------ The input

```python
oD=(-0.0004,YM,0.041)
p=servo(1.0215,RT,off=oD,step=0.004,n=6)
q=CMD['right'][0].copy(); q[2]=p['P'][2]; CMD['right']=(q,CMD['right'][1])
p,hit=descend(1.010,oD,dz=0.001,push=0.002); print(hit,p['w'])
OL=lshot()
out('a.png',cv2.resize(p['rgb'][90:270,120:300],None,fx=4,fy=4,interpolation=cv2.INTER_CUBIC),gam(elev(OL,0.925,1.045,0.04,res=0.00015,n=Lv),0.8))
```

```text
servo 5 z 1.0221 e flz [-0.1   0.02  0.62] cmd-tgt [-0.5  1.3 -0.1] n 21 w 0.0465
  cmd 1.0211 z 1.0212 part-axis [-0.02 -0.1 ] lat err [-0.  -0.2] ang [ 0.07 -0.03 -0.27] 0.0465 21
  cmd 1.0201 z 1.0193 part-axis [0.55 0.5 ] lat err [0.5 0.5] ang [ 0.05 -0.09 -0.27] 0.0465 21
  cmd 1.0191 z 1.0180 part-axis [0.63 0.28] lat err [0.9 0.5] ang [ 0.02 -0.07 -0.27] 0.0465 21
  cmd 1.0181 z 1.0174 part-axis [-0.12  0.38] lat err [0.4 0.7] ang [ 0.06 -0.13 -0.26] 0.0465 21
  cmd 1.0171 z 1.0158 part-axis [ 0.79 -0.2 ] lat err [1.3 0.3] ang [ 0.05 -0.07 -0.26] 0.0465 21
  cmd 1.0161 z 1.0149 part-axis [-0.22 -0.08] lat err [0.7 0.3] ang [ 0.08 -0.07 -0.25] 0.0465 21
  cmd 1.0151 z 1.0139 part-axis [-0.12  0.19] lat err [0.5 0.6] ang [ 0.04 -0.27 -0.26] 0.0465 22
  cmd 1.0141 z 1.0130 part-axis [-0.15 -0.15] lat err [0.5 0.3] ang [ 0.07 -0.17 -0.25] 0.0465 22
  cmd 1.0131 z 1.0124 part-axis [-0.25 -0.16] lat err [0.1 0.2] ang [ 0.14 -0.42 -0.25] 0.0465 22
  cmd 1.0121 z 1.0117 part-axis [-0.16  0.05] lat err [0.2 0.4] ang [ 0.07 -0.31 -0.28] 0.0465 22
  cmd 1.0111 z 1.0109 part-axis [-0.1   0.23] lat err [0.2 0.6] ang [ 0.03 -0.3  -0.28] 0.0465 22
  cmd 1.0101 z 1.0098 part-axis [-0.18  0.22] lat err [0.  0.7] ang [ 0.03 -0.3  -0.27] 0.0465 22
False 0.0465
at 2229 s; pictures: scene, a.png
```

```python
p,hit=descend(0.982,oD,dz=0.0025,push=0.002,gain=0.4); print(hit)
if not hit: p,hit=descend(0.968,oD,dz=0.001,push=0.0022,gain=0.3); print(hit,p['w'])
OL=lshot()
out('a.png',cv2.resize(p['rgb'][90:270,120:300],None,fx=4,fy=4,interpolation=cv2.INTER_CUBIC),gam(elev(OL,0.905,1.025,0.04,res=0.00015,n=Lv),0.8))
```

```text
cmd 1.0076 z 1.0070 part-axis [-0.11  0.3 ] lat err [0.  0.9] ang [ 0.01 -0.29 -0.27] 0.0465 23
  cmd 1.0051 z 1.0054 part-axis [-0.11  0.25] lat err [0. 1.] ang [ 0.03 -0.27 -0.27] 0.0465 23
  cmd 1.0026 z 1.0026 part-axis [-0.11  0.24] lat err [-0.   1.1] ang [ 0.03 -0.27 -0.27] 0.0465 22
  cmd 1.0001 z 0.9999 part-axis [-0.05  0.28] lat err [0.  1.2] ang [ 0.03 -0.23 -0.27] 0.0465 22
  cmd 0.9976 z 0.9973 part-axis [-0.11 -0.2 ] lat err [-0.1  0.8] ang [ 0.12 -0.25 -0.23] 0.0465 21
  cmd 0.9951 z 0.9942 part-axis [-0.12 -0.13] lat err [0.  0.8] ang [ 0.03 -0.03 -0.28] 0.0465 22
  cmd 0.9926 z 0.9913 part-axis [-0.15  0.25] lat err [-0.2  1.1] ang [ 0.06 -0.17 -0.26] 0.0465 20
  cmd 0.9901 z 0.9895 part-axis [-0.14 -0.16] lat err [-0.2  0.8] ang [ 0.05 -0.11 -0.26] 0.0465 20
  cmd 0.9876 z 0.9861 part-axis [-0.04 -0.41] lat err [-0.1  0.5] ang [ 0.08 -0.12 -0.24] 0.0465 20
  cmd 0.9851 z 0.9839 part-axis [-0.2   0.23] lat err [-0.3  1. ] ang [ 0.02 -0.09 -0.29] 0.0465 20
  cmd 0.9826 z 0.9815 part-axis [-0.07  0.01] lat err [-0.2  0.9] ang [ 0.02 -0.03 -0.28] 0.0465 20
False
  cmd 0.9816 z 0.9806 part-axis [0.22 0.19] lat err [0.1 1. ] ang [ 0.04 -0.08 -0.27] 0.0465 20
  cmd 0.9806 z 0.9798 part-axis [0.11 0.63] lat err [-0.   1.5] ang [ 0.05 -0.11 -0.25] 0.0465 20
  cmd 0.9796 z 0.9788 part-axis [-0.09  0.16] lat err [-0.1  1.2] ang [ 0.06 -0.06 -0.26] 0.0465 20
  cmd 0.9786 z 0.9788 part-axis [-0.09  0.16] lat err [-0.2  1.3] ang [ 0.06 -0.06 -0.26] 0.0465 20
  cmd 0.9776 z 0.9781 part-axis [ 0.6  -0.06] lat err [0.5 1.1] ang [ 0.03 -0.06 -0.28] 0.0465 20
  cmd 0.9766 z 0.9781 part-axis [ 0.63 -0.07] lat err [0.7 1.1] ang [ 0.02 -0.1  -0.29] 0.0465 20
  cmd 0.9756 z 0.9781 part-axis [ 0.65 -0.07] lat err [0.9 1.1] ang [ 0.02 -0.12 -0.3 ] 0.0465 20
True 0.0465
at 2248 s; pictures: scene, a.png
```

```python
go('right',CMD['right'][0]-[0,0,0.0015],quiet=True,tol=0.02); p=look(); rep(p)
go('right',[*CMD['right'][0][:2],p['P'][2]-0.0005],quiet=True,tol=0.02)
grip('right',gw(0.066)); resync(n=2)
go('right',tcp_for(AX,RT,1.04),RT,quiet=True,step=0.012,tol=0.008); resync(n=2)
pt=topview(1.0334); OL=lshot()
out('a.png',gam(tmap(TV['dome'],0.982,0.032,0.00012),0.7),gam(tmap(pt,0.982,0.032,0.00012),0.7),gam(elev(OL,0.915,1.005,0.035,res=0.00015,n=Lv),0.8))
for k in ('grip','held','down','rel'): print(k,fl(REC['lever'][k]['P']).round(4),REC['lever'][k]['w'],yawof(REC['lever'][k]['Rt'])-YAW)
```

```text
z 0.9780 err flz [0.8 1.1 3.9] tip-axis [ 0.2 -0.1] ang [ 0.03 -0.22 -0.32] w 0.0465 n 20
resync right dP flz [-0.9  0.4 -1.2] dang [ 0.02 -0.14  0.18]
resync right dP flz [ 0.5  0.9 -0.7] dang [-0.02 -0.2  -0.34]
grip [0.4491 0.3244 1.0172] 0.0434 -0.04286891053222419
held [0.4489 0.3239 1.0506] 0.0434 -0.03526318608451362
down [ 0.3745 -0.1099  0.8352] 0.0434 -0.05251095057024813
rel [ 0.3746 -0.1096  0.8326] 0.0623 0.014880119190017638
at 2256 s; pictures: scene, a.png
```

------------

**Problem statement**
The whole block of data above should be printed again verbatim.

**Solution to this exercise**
```python
oD=(-0.0004,YM,0.041)
p=servo(1.0215,RT,off=oD,step=0.004,n=6)
q=CMD['right'][0].copy(); q[2]=p['P'][2]; CMD['right']=(q,CMD['right'][1])
p,hit=descend(1.010,oD,dz=0.001,push=0.002); print(hit,p['w'])
OL=lshot()
out('a.png',cv2.resize(p['rgb'][90:270,120:300],None,fx=4,fy=4,interpolation=cv2.INTER_CUBIC),gam(elev(OL,0.925,1.045,0.04,res=0.00015,n=Lv),0.8))
```

```text
servo 5 z 1.0221 e flz [-0.1   0.02  0.62] cmd-tgt [-0.5  1.3 -0.1] n 21 w 0.0465
  cmd 1.0211 z 1.0212 part-axis [-0.02 -0.1 ] lat err [-0.  -0.2] ang [ 0.07 -0.03 -0.27] 0.0465 21
  cmd 1.0201 z 1.0193 part-axis [0.55 0.5 ] lat err [0.5 0.5] ang [ 0.05 -0.09 -0.27] 0.0465 21
  cmd 1.0191 z 1.0180 part-axis [0.63 0.28] lat err [0.9 0.5] ang [ 0.02 -0.07 -0.27] 0.0465 21
  cmd 1.0181 z 1.0174 part-axis [-0.12  0.38] lat err [0.4 0.7] ang [ 0.06 -0.13 -0.26] 0.0465 21
  cmd 1.0171 z 1.0158 part-axis [ 0.79 -0.2 ] lat err [1.3 0.3] ang [ 0.05 -0.07 -0.26] 0.0465 21
  cmd 1.0161 z 1.0149 part-axis [-0.22 -0.08] lat err [0.7 0.3] ang [ 0.08 -0.07 -0.25] 0.0465 21
  cmd 1.0151 z 1.0139 part-axis [-0.12  0.19] lat err [0.5 0.6] ang [ 0.04 -0.27 -0.26] 0.0465 22
  cmd 1.0141 z 1.0130 part-axis [-0.15 -0.15] lat err [0.5 0.3] ang [ 0.07 -0.17 -0.25] 0.0465 22
  cmd 1.0131 z 1.0124 part-axis [-0.25 -0.16] lat err [0.1 0.2] ang [ 0.14 -0.42 -0.25] 0.0465 22
  cmd 1.0121 z 1.0117 part-axis [-0.16  0.05] lat err [0.2 0.4] ang [ 0.07 -0.31 -0.28] 0.0465 22
  cmd 1.0111 z 1.0109 part-axis [-0.1   0.23] lat err [0.2 0.6] ang [ 0.03 -0.3  -0.28] 0.0465 22
  cmd 1.0101 z 1.0098 part-axis [-0.18  0.22] lat err [0.  0.7] ang [ 0.03 -0.3  -0.27] 0.0465 22
False 0.0465
at 2229 s; pictures: scene, a.png
```

```python
p,hit=descend(0.982,oD,dz=0.0025,push=0.002,gain=0.4); print(hit)
if not hit: p,hit=descend(0.968,oD,dz=0.001,push=0.0022,gain=0.3); print(hit,p['w'])
OL=lshot()
out('a.png',cv2.resize(p['rgb'][90:270,120:300],None,fx=4,fy=4,interpolation=cv2.INTER_CUBIC),gam(elev(OL,0.905,1.025,0.04,res=0.00015,n=Lv),0.8))
```

```text
cmd 1.0076 z 1.0070 part-axis [-0.11  0.3 ] lat err [0.  0.9] ang [ 0.01 -0.29 -0.27] 0.0465 23
  cmd 1.0051 z 1.0054 part-axis [-0.11  0.25] lat err [0. 1.] ang [ 0.03 -0.27 -0.27] 0.0465 23
  cmd 1.0026 z 1.0026 part-axis [-0.11  0.24] lat err [-0.   1.1] ang [ 0.03 -0.27 -0.27] 0.0465 22
  cmd 1.0001 z 0.9999 part-axis [-0.05  0.28] lat err [0.  1.2] ang [ 0.03 -0.23 -0.27] 0.0465 22
  cmd 0.9976 z 0.9973 part-axis [-0.11 -0.2 ] lat err [-0.1  0.8] ang [ 0.12 -0.25 -0.23] 0.0465 21
  cmd 0.9951 z 0.9942 part-axis [-0.12 -0.13] lat err [0.  0.8] ang [ 0.03 -0.03 -0.28] 0.0465 22
  cmd 0.9926 z 0.9913 part-axis [-0.15  0.25] lat err [-0.2  1.1] ang [ 0.06 -0.17 -0.26] 0.0465 20
  cmd 0.9901 z 0.9895 part-axis [-0.14 -0.16] lat err [-0.2  0.8] ang [ 0.05 -0.11 -0.26] 0.0465 20
  cmd 0.9876 z 0.9861 part-axis [-0.04 -0.41] lat err [-0.1  0.5] ang [ 0.08 -0.12 -0.24] 0.0465 20
  cmd 0.9851 z 0.9839 part-axis [-0.2   0.23] lat err [-0.3  1. ] ang [ 0.02 -0.09 -0.29] 0.0465 20
  cmd 0.9826 z 0.9815 part-axis [-0.07  0.01] lat err [-0.2  0.9] ang [ 0.02 -0.03 -0.28] 0.0465 20
False
  cmd 0.9816 z 0.9806 part-axis [0.22 0.19] lat err [0.1 1. ] ang [ 0.04 -0.08 -0.27] 0.0465 20
  cmd 0.9806 z 0.9798 part-axis [0.11 0.63] lat err [-0.   1.5] ang [ 0.05 -0.11 -0.25] 0.0465 20
  cmd 0.9796 z 0.9788 part-axis [-0.09  0.16] lat err [-0.1  1.2] ang [ 0.06 -0.06 -0.26] 0.0465 20
  cmd 0.9786 z 0.9788 part-axis [-0.09  0.16] lat err [-0.2  1.3] ang [ 0.06 -0.06 -0.26] 0.0465 20
  cmd 0.9776 z 0.9781 part-axis [ 0.6  -0.06] lat err [0.5 1.1] ang [ 0.03 -0.06 -0.28] 0.0465 20
  cmd 0.9766 z 0.9781 part-axis [ 0.63 -0.07] lat err [0.7 1.1] ang [ 0.02 -0.1  -0.29] 0.0465 20
  cmd 0.9756 z 0.9781 part-axis [ 0.65 -0.07] lat err [0.9 1.1] ang [ 0.02 -0.12 -0.3 ] 0.0465 20
True 0.0465
at 2248 s; pictures: scene, a.png
```

```python
go('right',CMD['right'][0]-[0,0,0.0015],quiet=True,tol=0.02); p=look(); rep(p)
go('right',[*CMD['right'][0][:2],p['P'][2]-0.0005],quiet=True,tol=0.02)
grip('right',gw(0.066)); resync(n=2)
go('right',tcp_for(AX,RT,1.04),RT,quiet=True,step=0.012,tol=0.008); resync(n=2)
pt=topview(1.0334); OL=lshot()
out('a.png',gam(tmap(TV['dome'],0.982,0.032,0.00012),0.7),gam(tmap(pt,0.982,0.032,0.00012),0.7),gam(elev(OL,0.915,1.005,0.035,res=0.00015,n=Lv),0.8))
for k in ('grip','held','down','rel'): print(k,fl(REC['lever'][k]['P']).round(4),REC['lever'][k]['w'],yawof(REC['lever'][k]['Rt'])-YAW)
```

```text
z 0.9780 err flz [0.8 1.1 3.9] tip-axis [ 0.2 -0.1] ang [ 0.03 -0.22 -0.32] w 0.0465 n 20
resync right dP flz [-0.9  0.4 -1.2] dang [ 0.02 -0.14  0.18]
resync right dP flz [ 0.5  0.9 -0.7] dang [-0.02 -0.2  -0.34]
grip [0.4491 0.3244 1.0172] 0.0434 -0.04286891053222419
held [0.4489 0.3239 1.0506] 0.0434 -0.03526318608451362
down [ 0.3745 -0.1099  0.8352] 0.0434 -0.05251095057024813
rel [ 0.3746 -0.1096  0.8326] 0.0623 0.014880119190017638
at 2256 s; pictures: scene, a.png
```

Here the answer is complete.